Having a good night’s sleep is essential for your physical and mental health. It’s also just as important as regular exercise and a healthy balanced diet. When you have a poor sleep routine or a bad night’s sleep, it has negative effects on hormones, performance, and brain function. If you persist to have bad nights’ sleep, it could result in you gaining weight due to eating for energy and increase the risk of certain diseases. If you have enough sleep, you won’t eat too much, you will be healthier and you will certainly have better performance. In this article, we will go through some proven tips for a better night’s sleep.
Increase your exposure to bright light throughout the day
Your body naturally has a clock which is commonly known as your circadian rhythm. This rhythm tells you when to wake up and also when you should go to sleep as it affects your hormones, body, and brain all at the same time.
Natural sunlight is one way that helps your circadian rhythm to stay healthy, and through the winter, this may be harder to get, so having exposure to bright light can also help with this. Having enough light throughout the day improves your daily energy levels and improves your sleep quality at night.
Reduce your blue light exposure in the evening
Blue light is well known to keep your eyes engaged. Light during the day is great for helping your circadian rhythm, but when you have too much light in the evening this can keep you up as it tricks the brain into thinking that it is still daytime. Melatonin is the hormone in the body that helps you to relax and feel sleepy, when you are submitted to blue light, it reduces this hormone and keeps you feeling awake for longer.
This means that your mobiles, televisions and other screen devices help to keep you awake. Some options to help this is wearing blue light-blocking glasses, downloading apps to remove blue light from your screens and turning off your devices and reducing the brightness of the light 2 hours before you go to bed.
Don’t consume caffeine after 4 o clock
Most adults consume caffeine as it has many health benefits. It increases your performance, energy and focus. If you have too much or have it later in the afternoon, this can have negative effects on your sleep routine as it helps to stimulate your nervous system.
If you have caffeine 6 hours before you go to sleep, you are more likely to have a restless night’s sleep, but it can actually stay in your body for over 8 hours, so it is inadvisable to have any caffeine before you go to bed. If you need coffee, have decaffeinated as this has no caffeine in it.

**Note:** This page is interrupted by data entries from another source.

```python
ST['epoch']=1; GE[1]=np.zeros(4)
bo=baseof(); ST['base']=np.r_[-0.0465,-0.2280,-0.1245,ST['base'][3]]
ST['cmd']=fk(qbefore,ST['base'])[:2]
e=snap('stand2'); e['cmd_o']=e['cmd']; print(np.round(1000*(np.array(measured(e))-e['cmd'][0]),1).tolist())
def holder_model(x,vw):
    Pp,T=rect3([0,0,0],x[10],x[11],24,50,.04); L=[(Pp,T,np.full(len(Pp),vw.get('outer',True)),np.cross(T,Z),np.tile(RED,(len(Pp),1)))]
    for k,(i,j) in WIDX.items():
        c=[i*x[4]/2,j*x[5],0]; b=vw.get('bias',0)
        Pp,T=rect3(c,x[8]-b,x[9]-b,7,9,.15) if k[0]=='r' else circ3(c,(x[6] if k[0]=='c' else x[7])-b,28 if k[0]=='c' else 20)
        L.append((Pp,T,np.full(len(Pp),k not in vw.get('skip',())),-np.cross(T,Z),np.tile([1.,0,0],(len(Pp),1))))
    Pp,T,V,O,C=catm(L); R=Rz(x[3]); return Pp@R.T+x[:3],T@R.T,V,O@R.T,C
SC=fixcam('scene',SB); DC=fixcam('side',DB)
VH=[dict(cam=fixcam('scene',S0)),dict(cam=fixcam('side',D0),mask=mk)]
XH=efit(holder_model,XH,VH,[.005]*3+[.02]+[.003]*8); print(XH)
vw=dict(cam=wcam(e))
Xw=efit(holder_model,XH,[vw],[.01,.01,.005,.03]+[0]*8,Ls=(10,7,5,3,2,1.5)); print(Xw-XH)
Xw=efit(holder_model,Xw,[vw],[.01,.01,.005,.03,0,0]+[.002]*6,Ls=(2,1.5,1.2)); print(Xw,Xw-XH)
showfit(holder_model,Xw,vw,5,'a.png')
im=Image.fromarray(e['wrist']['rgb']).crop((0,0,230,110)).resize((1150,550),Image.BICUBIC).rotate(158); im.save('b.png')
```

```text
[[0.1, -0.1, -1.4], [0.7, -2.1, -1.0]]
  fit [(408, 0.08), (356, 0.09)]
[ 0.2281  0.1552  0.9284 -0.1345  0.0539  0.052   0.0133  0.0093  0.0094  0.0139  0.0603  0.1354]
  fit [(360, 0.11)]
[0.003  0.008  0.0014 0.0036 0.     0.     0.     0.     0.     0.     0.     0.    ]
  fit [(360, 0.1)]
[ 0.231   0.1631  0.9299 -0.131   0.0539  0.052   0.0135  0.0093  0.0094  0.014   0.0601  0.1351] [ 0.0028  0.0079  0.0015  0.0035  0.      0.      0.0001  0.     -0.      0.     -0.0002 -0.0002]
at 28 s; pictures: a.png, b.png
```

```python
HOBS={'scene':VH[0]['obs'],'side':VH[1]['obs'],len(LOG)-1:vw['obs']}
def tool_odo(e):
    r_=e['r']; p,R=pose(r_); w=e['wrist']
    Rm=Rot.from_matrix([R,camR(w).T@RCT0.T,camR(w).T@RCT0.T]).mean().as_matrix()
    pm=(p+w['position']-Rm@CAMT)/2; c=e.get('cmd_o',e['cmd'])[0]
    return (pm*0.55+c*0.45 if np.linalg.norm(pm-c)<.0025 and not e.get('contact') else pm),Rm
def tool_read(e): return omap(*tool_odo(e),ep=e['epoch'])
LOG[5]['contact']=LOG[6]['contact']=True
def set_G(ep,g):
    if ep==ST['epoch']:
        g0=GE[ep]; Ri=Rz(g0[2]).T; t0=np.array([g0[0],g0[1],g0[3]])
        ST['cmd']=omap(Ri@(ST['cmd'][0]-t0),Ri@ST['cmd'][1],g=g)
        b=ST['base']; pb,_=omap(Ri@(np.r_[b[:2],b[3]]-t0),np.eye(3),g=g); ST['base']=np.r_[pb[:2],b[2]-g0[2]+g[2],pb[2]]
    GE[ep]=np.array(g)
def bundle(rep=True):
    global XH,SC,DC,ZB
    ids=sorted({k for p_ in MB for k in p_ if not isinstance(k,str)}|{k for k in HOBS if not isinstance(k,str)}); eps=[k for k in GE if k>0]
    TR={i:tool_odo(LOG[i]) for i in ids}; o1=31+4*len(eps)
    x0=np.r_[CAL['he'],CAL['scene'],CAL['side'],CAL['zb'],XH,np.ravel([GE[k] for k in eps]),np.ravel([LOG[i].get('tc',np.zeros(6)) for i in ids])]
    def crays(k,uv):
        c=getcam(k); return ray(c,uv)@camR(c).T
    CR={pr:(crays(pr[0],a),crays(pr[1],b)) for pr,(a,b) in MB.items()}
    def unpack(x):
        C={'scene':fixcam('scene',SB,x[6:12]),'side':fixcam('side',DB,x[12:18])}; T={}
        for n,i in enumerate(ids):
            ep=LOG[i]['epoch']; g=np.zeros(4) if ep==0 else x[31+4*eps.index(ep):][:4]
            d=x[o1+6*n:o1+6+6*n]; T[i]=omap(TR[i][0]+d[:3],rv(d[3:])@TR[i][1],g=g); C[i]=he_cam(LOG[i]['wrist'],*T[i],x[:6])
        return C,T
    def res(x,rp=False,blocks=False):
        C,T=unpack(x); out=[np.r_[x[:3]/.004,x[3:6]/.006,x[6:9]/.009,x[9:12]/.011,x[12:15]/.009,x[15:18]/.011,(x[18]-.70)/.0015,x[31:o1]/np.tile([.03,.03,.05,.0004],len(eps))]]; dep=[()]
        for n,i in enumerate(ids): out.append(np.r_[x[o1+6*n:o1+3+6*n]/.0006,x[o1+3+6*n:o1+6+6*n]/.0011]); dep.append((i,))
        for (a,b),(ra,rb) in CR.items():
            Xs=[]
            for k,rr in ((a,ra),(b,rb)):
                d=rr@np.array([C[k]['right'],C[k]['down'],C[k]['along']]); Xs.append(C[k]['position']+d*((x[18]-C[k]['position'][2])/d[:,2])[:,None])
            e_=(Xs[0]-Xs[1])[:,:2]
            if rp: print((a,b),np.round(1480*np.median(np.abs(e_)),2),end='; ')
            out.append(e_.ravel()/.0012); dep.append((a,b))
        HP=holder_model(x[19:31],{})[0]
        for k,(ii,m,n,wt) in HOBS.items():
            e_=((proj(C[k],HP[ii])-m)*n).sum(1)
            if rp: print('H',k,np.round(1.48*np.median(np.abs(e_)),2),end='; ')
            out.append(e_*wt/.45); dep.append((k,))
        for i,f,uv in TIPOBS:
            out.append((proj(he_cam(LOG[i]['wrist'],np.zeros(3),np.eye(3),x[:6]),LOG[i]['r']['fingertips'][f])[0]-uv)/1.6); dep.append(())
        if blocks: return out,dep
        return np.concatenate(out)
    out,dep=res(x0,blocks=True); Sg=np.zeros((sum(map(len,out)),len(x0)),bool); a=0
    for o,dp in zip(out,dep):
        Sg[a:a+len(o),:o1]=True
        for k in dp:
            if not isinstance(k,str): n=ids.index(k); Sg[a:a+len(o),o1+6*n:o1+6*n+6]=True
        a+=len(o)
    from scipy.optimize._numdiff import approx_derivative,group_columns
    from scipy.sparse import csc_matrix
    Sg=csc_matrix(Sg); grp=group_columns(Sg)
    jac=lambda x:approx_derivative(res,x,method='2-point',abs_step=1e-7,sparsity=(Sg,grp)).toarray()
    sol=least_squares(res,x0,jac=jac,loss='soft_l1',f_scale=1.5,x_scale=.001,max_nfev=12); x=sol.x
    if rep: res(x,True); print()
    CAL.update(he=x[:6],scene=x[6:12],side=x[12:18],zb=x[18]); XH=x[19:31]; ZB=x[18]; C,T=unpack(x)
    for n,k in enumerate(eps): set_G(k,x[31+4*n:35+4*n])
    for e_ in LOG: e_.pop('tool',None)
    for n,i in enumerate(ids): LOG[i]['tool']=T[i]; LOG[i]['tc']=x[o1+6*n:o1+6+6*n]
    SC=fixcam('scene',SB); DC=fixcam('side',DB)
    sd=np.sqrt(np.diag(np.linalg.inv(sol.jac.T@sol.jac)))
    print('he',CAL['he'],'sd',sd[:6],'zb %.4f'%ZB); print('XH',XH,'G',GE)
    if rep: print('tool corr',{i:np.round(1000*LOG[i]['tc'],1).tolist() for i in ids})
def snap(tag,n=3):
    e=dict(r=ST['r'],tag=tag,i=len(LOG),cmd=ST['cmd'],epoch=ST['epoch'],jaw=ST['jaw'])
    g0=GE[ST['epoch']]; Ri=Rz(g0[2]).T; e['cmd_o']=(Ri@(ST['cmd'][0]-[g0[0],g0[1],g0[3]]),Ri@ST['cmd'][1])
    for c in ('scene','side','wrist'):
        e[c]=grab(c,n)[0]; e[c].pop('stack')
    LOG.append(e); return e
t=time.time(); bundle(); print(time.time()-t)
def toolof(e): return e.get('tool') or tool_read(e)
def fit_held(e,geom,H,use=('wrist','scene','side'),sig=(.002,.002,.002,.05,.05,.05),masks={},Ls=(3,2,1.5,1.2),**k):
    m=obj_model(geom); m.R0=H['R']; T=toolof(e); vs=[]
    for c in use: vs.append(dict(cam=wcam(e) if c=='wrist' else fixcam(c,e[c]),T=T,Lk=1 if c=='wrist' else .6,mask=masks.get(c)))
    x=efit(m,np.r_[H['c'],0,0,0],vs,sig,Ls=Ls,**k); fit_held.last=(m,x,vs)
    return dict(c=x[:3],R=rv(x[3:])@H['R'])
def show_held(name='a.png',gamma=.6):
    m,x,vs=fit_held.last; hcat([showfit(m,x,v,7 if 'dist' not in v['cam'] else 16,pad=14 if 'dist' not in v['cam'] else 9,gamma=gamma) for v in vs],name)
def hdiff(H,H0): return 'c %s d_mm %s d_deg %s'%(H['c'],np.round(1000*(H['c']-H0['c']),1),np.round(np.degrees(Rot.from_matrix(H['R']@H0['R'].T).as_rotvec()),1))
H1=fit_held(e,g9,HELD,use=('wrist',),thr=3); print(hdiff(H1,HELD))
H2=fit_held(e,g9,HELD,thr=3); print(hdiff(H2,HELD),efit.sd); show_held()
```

Aim to go to bed and wake up at consistent times
The circadian rhythm aligns itself with the sunrise and sunset, so being consistent with your sleep and wake times can help you to have a restful sleep and helps to keep this up. There have been many studies that show that people who have irregular sleep patterns and go to bed late on the weekends are far more likely to have poor sleep.
It is also known that if you have an irregular sleep pattern, it can alter your circadian rhythm which in turn makes you less tired when you go to bed, but also makes you much more tired when you wake up as you are more likely to wake up in the middle of your sleep cycle. By doing this for over three months, you will find that your body clock will wake you up naturally.
Optimise your bedroom environment
Your bedroom environment will play a big part in getting you to sleep. Factors to remedy include temperature, noise furniture arrangement and external lights. You should never go to bed in a warm or hot room, as this keeps your body awake. You should always go to bed in a “room temperature” or cool room as this allows your body to cool naturally.
External noises keep your ears engaged which in turn keeps you up. If you have a light room from external lighting, blackout curtains can significantly reduce the light and help you to have a better night’s sleep. Ensure your room is for sleeping and not for TV. Basically, you should make your bedroom a relaxing haven where you go to sleep and can relax.
Don’t eat late in the evening
Human growth hormones (HGH) help children grow and also help adults to maintain tissue and organise throughout life. When you eat late at night, it affects your sleep quality and the release of HGH and melatonin.
Carbohydrates are what give you body energy, but if you have a high-carb diet 4 hours before you go to sleep, there have been studies to show that you can fall asleep faster, but if you have a low-carb meal, this can improve the quality of sleep. This shows that some foods are good for you to go to sleep, but heavy meals may not be as good for your sleep.
There are many tried and tested methods in having a better night’s sleep, but by following these tips you will be well on your way to having a much better sleep.